Most search models of unemployment involve `matching functions', which are really aggregate production functions describing the rate at which successful job matches form between stocks of unemployment and vacancies. This stylized assumption can be used to generate a theory of equilibrium unemployment whose extent and nature depend critically upon the returns to scale in the matching function. Many authors have presuppose constant returns, although increasing returns allow multiple equilibria. Estimates from US aggregate time-series data have typically found constant returns, but the underlying assumption that the US is a single labour market raises two problems: aggregation across separate markets may bias the estimate downward, and matching is certainly more effective for a labour market that is concentrated within a region.

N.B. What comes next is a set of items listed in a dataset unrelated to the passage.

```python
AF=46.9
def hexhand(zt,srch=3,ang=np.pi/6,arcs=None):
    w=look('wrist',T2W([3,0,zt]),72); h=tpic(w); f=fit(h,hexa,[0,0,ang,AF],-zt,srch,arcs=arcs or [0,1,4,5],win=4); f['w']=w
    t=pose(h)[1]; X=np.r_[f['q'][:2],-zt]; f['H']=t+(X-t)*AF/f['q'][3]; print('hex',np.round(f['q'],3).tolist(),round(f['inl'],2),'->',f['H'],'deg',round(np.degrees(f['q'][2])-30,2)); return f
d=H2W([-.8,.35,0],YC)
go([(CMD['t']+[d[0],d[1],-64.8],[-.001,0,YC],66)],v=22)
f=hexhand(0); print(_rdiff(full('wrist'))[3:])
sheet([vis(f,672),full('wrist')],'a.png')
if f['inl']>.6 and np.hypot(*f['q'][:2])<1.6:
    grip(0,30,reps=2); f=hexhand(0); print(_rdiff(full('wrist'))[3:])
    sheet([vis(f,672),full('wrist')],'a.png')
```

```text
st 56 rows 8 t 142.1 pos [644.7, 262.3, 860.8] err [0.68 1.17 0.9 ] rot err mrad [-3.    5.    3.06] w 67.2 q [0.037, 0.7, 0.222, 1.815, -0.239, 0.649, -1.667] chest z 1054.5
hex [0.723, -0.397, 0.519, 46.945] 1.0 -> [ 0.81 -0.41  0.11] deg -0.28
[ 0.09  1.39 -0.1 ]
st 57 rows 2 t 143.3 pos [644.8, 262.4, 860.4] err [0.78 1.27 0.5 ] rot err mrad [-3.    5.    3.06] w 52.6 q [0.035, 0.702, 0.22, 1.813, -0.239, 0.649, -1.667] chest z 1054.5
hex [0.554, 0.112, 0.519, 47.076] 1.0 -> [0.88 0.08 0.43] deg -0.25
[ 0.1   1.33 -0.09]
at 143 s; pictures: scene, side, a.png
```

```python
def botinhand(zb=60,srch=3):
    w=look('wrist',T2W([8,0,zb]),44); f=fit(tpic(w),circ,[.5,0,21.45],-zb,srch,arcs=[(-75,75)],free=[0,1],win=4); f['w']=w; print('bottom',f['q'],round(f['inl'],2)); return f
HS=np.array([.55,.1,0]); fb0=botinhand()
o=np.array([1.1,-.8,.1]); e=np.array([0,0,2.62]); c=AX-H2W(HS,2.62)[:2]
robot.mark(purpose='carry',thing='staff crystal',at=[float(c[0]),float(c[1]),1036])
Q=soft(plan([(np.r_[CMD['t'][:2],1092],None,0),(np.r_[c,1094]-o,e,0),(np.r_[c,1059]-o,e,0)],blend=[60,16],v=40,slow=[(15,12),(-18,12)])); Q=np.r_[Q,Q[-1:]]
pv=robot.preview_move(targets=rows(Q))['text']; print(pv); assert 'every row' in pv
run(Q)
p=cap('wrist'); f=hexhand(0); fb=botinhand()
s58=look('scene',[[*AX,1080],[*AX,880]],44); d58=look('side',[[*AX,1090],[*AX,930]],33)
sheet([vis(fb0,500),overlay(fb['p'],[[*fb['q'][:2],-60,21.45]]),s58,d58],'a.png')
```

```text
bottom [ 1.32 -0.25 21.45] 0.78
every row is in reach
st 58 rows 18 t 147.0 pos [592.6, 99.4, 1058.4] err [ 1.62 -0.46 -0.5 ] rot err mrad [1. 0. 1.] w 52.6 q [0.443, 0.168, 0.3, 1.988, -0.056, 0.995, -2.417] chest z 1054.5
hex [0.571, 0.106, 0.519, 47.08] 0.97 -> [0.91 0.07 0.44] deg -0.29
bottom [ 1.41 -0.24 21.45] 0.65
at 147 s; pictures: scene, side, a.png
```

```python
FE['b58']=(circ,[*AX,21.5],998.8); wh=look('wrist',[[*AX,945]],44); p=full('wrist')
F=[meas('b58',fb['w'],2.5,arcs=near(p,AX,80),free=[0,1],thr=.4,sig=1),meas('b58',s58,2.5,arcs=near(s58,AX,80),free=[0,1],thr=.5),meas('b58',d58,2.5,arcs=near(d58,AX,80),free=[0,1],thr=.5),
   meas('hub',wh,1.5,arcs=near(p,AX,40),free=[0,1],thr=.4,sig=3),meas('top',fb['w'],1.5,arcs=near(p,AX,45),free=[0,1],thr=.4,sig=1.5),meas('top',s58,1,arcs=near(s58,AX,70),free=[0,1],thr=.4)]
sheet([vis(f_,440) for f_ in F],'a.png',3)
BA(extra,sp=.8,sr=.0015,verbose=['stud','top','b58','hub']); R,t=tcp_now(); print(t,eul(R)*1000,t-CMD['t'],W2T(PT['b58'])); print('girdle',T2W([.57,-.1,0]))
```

In Discussion Paper No. 966, Melvyn Coles and Eric Smith test whether estimates of constant returns for the UK arise from a regional aggregation bias by estimating a matching function on a cross-section of city-level data on unemployment, vacancies and job placings for England and Wales. Their estimates are virtually identical to previous ones and also remarkably robust to different specifications. They also document the contributions of demographic and city-specific variables to show that matching rates are higher in towns with younger populations and lower in those with better-qualified populations. More significantly, wages and city size exhibit a positive relationship, which may reflect unobserved heterogeneity of workers if search in a thicker market yields better-quality matches rather than a faster matching rate. While the data imply constant returns on the observed matching relationship, it is well known that sorting effects can cause this to differ from the underlying contact technology. Increasing returns in the latter may therefore account for the higher wages observed in larger cities.

Cross-Section Estimation of the Matching Function: Evidence from England and Wales

Melvyn G Coles and Eric Smith

Discussion Paper No. 966, May 1994 (HR)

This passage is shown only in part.